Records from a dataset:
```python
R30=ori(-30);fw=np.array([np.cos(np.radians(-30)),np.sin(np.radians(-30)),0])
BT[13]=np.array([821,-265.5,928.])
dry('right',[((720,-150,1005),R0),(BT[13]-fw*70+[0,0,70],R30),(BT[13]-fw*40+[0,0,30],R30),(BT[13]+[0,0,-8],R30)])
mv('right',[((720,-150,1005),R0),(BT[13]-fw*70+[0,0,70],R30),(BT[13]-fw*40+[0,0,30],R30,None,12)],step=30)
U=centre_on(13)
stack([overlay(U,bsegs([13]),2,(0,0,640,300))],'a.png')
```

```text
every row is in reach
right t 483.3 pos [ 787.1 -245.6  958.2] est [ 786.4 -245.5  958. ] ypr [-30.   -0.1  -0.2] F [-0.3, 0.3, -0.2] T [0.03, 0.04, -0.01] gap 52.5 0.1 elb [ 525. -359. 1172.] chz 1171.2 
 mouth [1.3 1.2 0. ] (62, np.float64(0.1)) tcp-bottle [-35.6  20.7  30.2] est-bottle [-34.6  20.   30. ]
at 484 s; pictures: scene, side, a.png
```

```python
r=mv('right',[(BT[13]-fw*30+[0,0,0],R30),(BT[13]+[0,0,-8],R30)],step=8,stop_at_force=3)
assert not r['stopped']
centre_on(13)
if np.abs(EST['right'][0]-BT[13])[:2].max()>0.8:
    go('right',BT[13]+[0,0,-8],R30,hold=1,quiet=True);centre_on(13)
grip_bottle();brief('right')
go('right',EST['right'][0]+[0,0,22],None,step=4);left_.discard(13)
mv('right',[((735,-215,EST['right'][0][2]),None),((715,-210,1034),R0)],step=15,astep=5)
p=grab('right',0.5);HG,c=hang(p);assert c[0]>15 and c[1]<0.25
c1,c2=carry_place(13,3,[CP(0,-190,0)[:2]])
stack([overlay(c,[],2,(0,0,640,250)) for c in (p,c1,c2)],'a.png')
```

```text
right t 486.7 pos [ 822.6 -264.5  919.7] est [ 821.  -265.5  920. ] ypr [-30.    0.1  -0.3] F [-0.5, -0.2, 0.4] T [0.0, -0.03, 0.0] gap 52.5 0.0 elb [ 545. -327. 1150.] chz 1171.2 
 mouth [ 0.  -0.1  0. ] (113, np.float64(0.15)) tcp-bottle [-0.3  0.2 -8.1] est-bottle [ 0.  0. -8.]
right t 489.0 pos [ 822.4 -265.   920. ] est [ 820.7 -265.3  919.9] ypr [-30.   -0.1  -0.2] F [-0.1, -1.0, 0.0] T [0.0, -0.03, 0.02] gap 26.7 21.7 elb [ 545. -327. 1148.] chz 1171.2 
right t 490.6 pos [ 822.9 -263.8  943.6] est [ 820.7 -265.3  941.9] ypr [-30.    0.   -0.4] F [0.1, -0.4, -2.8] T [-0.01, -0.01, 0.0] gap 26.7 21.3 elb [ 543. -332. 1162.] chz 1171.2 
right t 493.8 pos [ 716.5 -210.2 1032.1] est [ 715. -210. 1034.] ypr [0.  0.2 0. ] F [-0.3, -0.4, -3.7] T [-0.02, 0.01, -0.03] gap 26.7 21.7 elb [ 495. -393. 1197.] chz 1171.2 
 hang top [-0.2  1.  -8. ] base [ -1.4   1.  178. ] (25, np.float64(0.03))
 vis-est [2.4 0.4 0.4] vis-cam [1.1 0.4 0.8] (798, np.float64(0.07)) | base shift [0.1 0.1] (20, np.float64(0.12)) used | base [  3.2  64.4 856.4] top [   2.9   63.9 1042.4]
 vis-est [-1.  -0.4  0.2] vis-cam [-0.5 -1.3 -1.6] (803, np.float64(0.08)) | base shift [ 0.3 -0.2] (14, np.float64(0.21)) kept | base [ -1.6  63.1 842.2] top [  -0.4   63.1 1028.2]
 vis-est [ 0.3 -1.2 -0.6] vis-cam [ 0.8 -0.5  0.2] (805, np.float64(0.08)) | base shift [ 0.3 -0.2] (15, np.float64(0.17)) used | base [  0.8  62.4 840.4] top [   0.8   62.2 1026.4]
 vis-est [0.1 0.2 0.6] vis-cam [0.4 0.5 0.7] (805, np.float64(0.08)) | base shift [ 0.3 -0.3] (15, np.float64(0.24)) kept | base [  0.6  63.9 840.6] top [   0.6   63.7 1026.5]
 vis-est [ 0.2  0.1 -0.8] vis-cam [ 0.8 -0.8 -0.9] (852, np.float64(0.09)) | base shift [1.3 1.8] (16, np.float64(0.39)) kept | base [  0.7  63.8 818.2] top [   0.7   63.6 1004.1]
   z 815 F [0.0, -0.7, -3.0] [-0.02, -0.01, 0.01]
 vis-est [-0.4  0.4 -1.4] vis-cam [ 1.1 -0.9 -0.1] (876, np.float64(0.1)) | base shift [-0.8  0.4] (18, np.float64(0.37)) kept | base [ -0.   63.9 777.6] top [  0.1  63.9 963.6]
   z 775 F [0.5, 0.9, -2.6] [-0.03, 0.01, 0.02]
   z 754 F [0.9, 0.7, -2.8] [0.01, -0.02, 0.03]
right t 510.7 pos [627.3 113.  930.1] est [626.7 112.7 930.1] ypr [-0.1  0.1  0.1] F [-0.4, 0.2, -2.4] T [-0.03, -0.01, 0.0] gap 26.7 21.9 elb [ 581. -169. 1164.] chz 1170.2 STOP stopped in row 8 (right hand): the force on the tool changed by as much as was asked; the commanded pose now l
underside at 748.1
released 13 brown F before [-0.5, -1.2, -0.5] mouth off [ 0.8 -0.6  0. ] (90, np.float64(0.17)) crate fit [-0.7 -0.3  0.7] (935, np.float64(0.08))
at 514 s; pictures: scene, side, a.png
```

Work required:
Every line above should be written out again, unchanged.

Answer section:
```python
R30=ori(-30);fw=np.array([np.cos(np.radians(-30)),np.sin(np.radians(-30)),0])
BT[13]=np.array([821,-265.5,928.])
dry('right',[((720,-150,1005),R0),(BT[13]-fw*70+[0,0,70],R30),(BT[13]-fw*40+[0,0,30],R30),(BT[13]+[0,0,-8],R30)])
mv('right',[((720,-150,1005),R0),(BT[13]-fw*70+[0,0,70],R30),(BT[13]-fw*40+[0,0,30],R30,None,12)],step=30)
U=centre_on(13)
stack([overlay(U,bsegs([13]),2,(0,0,640,300))],'a.png')
```

```text
every row is in reach
right t 483.3 pos [ 787.1 -245.6  958.2] est [ 786.4 -245.5  958. ] ypr [-30.   -0.1  -0.2] F [-0.3, 0.3, -0.2] T [0.03, 0.04, -0.01] gap 52.5 0.1 elb [ 525. -359. 1172.] chz 1171.2 
 mouth [1.3 1.2 0. ] (62, np.float64(0.1)) tcp-bottle [-35.6  20.7  30.2] est-bottle [-34.6  20.   30. ]
at 484 s; pictures: scene, side, a.png
```

```python
r=mv('right',[(BT[13]-fw*30+[0,0,0],R30),(BT[13]+[0,0,-8],R30)],step=8,stop_at_force=3)
assert not r['stopped']
centre_on(13)
if np.abs(EST['right'][0]-BT[13])[:2].max()>0.8:
    go('right',BT[13]+[0,0,-8],R30,hold=1,quiet=True);centre_on(13)
grip_bottle();brief('right')
go('right',EST['right'][0]+[0,0,22],None,step=4);left_.discard(13)
mv('right',[((735,-215,EST['right'][0][2]),None),((715,-210,1034),R0)],step=15,astep=5)
p=grab('right',0.5);HG,c=hang(p);assert c[0]>15 and c[1]<0.25
c1,c2=carry_place(13,3,[CP(0,-190,0)[:2]])
stack([overlay(c,[],2,(0,0,640,250)) for c in (p,c1,c2)],'a.png')
```

```text
right t 486.7 pos [ 822.6 -264.5  919.7] est [ 821.  -265.5  920. ] ypr [-30.    0.1  -0.3] F [-0.5, -0.2, 0.4] T [0.0, -0.03, 0.0] gap 52.5 0.0 elb [ 545. -327. 1150.] chz 1171.2 
 mouth [ 0.  -0.1  0. ] (113, np.float64(0.15)) tcp-bottle [-0.3  0.2 -8.1] est-bottle [ 0.  0. -8.]
right t 489.0 pos [ 822.4 -265.   920. ] est [ 820.7 -265.3  919.9] ypr [-30.   -0.1  -0.2] F [-0.1, -1.0, 0.0] T [0.0, -0.03, 0.02] gap 26.7 21.7 elb [ 545. -327. 1148.] chz 1171.2 
right t 490.6 pos [ 822.9 -263.8  943.6] est [ 820.7 -265.3  941.9] ypr [-30.    0.   -0.4] F [0.1, -0.4, -2.8] T [-0.01, -0.01, 0.0] gap 26.7 21.3 elb [ 543. -332. 1162.] chz 1171.2 
right t 493.8 pos [ 716.5 -210.2 1032.1] est [ 715. -210. 1034.] ypr [0.  0.2 0. ] F [-0.3, -0.4, -3.7] T [-0.02, 0.01, -0.03] gap 26.7 21.7 elb [ 495. -393. 1197.] chz 1171.2 
 hang top [-0.2  1.  -8. ] base [ -1.4   1.  178. ] (25, np.float64(0.03))
 vis-est [2.4 0.4 0.4] vis-cam [1.1 0.4 0.8] (798, np.float64(0.07)) | base shift [0.1 0.1] (20, np.float64(0.12)) used | base [  3.2  64.4 856.4] top [   2.9   63.9 1042.4]
 vis-est [-1.  -0.4  0.2] vis-cam [-0.5 -1.3 -1.6] (803, np.float64(0.08)) | base shift [ 0.3 -0.2] (14, np.float64(0.21)) kept | base [ -1.6  63.1 842.2] top [  -0.4   63.1 1028.2]
 vis-est [ 0.3 -1.2 -0.6] vis-cam [ 0.8 -0.5  0.2] (805, np.float64(0.08)) | base shift [ 0.3 -0.2] (15, np.float64(0.17)) used | base [  0.8  62.4 840.4] top [   0.8   62.2 1026.4]
 vis-est [0.1 0.2 0.6] vis-cam [0.4 0.5 0.7] (805, np.float64(0.08)) | base shift [ 0.3 -0.3] (15, np.float64(0.24)) kept | base [  0.6  63.9 840.6] top [   0.6   63.7 1026.5]
 vis-est [ 0.2  0.1 -0.8] vis-cam [ 0.8 -0.8 -0.9] (852, np.float64(0.09)) | base shift [1.3 1.8] (16, np.float64(0.39)) kept | base [  0.7  63.8 818.2] top [   0.7   63.6 1004.1]
   z 815 F [0.0, -0.7, -3.0] [-0.02, -0.01, 0.01]
 vis-est [-0.4  0.4 -1.4] vis-cam [ 1.1 -0.9 -0.1] (876, np.float64(0.1)) | base shift [-0.8  0.4] (18, np.float64(0.37)) kept | base [ -0.   63.9 777.6] top [  0.1  63.9 963.6]
   z 775 F [0.5, 0.9, -2.6] [-0.03, 0.01, 0.02]
   z 754 F [0.9, 0.7, -2.8] [0.01, -0.02, 0.03]
right t 510.7 pos [627.3 113.  930.1] est [626.7 112.7 930.1] ypr [-0.1  0.1  0.1] F [-0.4, 0.2, -2.4] T [-0.03, -0.01, 0.0] gap 26.7 21.9 elb [ 581. -169. 1164.] chz 1170.2 STOP stopped in row 8 (right hand): the force on the tool changed by as much as was asked; the commanded pose now l
underside at 748.1
released 13 brown F before [-0.5, -1.2, -0.5] mouth off [ 0.8 -0.6  0. ] (90, np.float64(0.17)) crate fit [-0.7 -0.3  0.7] (935, np.float64(0.08))
at 514 s; pictures: scene, side, a.png
```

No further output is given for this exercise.